Егор спросил таким тоном, что Ирине стало не по себе. В душе у подростка все кипело.
– А если я скажу тебе, что этим летом тоже по мусоркам шарился, ты меня из дома выгонишь что ли?
– О чем ты говоришь, Егорушка?

– Ты же ничего не знаешь о нас! Да, мама, пока ты свой бизнес строила, я учебники по мусоркам собирал. У нас в городе не все же нуждающиеся. Книги можно и на мусорку отнести, зачем утруждать себя по скупкам ходить? Вдруг соседи чего подумают? А я, мама, сдавал. Собирал и вместе с бабушкой сдавал. Для себя учебники выменивал. В магазинах-то новые в три раза дороже. А если потрепанные совсем, то макулатуру в «Стимул» носил, там по два рубля за килограмм платят. А еще вечером объявления расклеивал по пятьдесят копеек за штуку, и их же утром дворничихам срывать помогал. Грамм триста за утро набирал. И газет рекламных с листовками, знаешь, сколько по подъездам валяется? Их люди в лучшем случае из почтовых ящиков вынимают и на подоконник кладут, а в основном тут же на пол кидают. А я собирал и туда же в «Стимул» носил, и благодарность от жильцов получал, за то, что их подъезды от хлама освобождал. Вот такой, мама, был у меня бизнес. А ты говоришь, что соседи подумают?
Ирина широко раскрыв глаза смотрела на сына и молча глотала слезы.
 
 – Мам, я все понимаю, –  продолжал Егор, –  тебе тяжело сейчас. Но есть же еще и мы – и я, и Маринка с Никиткой. Нам как быть? Ты же у нас одна осталась. Понимаешь? Одна! И знаешь? Пусть в нашем доме лучше елкой с мусорки пахнет, чем бутылками из-под водки.
Егор повернулся к младшему брату.
– Готовь, Никита, ножницы, я за Маринкой, будем снежинки сейчас вырезать, – сказал он и быстро вышел из квартиры. Елка осталась в комнате.

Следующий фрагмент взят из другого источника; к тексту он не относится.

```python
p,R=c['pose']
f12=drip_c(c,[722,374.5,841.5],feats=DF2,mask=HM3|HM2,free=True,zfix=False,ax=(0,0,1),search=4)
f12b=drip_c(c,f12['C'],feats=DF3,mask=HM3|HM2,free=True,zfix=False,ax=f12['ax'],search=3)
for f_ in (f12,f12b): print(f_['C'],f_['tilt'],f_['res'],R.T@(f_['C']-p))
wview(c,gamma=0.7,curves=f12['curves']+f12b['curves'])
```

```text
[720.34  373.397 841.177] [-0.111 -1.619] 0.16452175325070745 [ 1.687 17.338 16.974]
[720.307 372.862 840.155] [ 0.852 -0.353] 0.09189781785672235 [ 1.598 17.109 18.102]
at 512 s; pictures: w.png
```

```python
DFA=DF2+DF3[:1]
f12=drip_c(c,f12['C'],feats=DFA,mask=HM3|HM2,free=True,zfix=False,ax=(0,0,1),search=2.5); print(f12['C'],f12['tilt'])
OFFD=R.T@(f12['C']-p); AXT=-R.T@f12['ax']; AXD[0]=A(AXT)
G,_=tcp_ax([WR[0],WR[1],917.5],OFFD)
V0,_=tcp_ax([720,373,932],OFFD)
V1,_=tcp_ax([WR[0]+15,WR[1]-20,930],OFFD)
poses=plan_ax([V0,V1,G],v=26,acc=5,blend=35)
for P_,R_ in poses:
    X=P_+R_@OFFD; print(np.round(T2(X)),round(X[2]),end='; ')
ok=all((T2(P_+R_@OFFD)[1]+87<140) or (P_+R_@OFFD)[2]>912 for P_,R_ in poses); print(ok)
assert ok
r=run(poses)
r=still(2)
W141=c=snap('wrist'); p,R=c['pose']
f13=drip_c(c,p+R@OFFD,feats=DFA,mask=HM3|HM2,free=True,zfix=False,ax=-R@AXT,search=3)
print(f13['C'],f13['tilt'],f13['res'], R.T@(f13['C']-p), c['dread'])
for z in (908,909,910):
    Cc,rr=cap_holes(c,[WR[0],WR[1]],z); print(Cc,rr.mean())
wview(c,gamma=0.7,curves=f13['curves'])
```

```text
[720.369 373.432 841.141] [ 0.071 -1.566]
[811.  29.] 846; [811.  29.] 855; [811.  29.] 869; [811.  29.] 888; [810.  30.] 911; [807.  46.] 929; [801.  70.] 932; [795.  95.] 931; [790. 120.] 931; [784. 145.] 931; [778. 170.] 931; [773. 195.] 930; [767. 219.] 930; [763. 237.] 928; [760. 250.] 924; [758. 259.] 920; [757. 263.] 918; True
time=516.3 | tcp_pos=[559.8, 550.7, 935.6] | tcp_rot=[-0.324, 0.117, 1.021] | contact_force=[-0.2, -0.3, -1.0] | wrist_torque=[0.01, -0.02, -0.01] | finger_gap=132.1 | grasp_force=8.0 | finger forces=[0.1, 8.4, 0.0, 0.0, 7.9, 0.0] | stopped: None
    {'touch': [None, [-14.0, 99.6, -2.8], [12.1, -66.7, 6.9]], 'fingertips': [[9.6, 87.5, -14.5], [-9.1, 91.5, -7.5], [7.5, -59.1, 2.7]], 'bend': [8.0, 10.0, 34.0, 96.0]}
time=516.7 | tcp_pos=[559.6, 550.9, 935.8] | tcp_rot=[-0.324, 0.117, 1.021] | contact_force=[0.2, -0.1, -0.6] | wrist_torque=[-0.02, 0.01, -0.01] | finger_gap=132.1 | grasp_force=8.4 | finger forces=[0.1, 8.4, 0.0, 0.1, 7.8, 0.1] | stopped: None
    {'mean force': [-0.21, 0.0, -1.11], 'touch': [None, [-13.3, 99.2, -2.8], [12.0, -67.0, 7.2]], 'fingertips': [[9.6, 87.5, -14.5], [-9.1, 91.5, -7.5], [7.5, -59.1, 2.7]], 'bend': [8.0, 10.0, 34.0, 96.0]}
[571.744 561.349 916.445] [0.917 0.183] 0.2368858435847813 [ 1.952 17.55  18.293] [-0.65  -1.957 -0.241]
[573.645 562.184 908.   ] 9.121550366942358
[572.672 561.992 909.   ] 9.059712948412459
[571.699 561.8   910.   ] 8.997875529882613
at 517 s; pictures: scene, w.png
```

Свой день рождения Егор провел в одиночестве. Он так сам захотел. Мама с младшими детьми уехала в центр к давнишней подруге, вернулись только к вечеру. Последний день каникул. Как собирать рюкзак в новую школу? Расписания он не знал. Егор листал свой школьный дневник и непроизвольно поглаживал бабушкину роспись на страницах в конце недели. «Теперь и проверять-то некому», – усмехнулся он про себя. Матери он дневник не показывал, да и она особо уроками не интересовалась. За успехами в школе всегда следила бабушка. Ночью Егор долго не мог заснуть, представляя завтрашний день. В эти минуты ему очень хотелось сильно зажмуриться и потом, открыв глаза, очутиться в своей старой квартире, где бабушка пекла именинный пирог, а мама, сидя на краю кровати, нежно гладила его по щеке и шептала: «С Днем рожденья, сынок!». Такого больше не будет. Надо привыкать.

Примечание:

(6)Малосемейка — одноподъездный многоквартирный дом, состоящий из большого количества одно-двухкомнатных квартир небольшой площади, изначально предназначенных в качестве одного из видов общежитий при больших заводах и фабриках.
(7)«Сталинка» - общее разговорное название домов, сооружавшихся в СССР с конца 1930-х годов до 1960-х годов, особенно во время правления И. В. Сталина, как правило, имеющих значительное число комнат большой площади в квартирах с высокими потолками.
(8)Инсульт — острое нарушение мозгового кровообращения, приводящее к поражению головного мозга.